Reed barked a laugh. “At this point, he’s probably already convinced of that. At least as far as I’m concerned.”
Joe sipped his coffee and waited.
“Since I’ve worked at the department,” Reed said, “I can’t remember more of a clusterfuck than we’ve got going right now. And the timing! Just a few weeks until the election. I should be kind of happy, I guess, but I almost feel sorry for that idiot of a sheriff right now.”
“Meaning what?” Joe asked.
“Well, the triple homicide, of course,” Reed said. “We’re not getting anywhere on that. We’ve notified the FBI, but we haven’t made a request for assistance. State DCI boys are bumping into each other in the office, but until something breaks, we’ve got nowhere to run with it. Ballistics is inconclusive, other than they were all shot with a big projectile that passed through their bodies and can’t be found. No one’s come forward to link them up, and nobody seems to know anything about why they were in that boat in the first place.”
Joe looked into the top of his coffee cup, because he couldn’t meet Reed’s eyes.
Reed said, “On top of all this, we get a call from Dr. Rhonda Eisenstein. She’s a psychologist from Winchester. You know her?”
Joe shook his head no.
“She’s… interesting. Anyway, this psychologist was in a house with a man named Bad Bob Whiteplume out on the res.”
“I know Bob,” Joe said, looking up.
“Anyway, according to this Dr. Rhonda Eisenstein, she was staying over with Bad Bob at his place Monday night and someone started honking their horn outside about three-thirty in the morning and wouldn’t stop. Bad Bob went outside to see what the problem was in his bathrobe and never came back. She thinks something might have happened to him and she’s raising hell with the sheriff to start a search.”
“Did she hear an argument or a fight?”
“No. She was in the back room.”
“She didn’t see anything?”
“No.”
“Why’d she wait two days to call?” Joe asked.

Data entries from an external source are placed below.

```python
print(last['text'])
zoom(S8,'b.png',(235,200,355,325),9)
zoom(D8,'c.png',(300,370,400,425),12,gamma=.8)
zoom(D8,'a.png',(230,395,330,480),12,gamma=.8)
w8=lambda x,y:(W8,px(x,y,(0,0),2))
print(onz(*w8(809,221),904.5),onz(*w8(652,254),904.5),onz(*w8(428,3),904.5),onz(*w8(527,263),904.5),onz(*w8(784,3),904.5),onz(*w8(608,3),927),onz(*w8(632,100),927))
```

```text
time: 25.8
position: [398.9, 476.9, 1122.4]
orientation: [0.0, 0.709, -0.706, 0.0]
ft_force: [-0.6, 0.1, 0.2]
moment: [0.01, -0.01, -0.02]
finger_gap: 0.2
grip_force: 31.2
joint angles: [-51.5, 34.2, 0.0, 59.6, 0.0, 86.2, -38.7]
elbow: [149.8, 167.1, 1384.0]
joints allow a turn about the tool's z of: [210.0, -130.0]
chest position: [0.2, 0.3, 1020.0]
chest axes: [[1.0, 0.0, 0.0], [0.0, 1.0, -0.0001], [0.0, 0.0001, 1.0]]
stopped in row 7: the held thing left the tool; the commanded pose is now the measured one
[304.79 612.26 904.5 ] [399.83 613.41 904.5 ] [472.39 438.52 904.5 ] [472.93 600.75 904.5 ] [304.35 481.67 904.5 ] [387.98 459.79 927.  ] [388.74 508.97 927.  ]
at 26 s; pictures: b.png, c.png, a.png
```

“Actually, she didn’t,” Reed said. “She called Tuesday. But with everything we’ve got going on, nobody got back to her. That really hacked her off.”
“I see,” Joe said.
“So when Bob didn’t show up later and nobody from the sheriff’s department came out, this doctor went on the warpath, so to speak.”
“So to speak,” Joe echoed.
“She started calling everybody. The newspaper, the radio station, all the television folks in Billings and Casper. Even the governor. She accused the department of racism because we didn’t respond quickly.”
Joe looked up. “Well…”
“I know,” Reed said, shaking his head. “But that sort of thing happens all the time on the res. We all know it. People just kind of come and go. We don’t get too worked up about it until we know someone’s really missing and the Feds give us the go-ahead since they’ve got primary jurisdiction.”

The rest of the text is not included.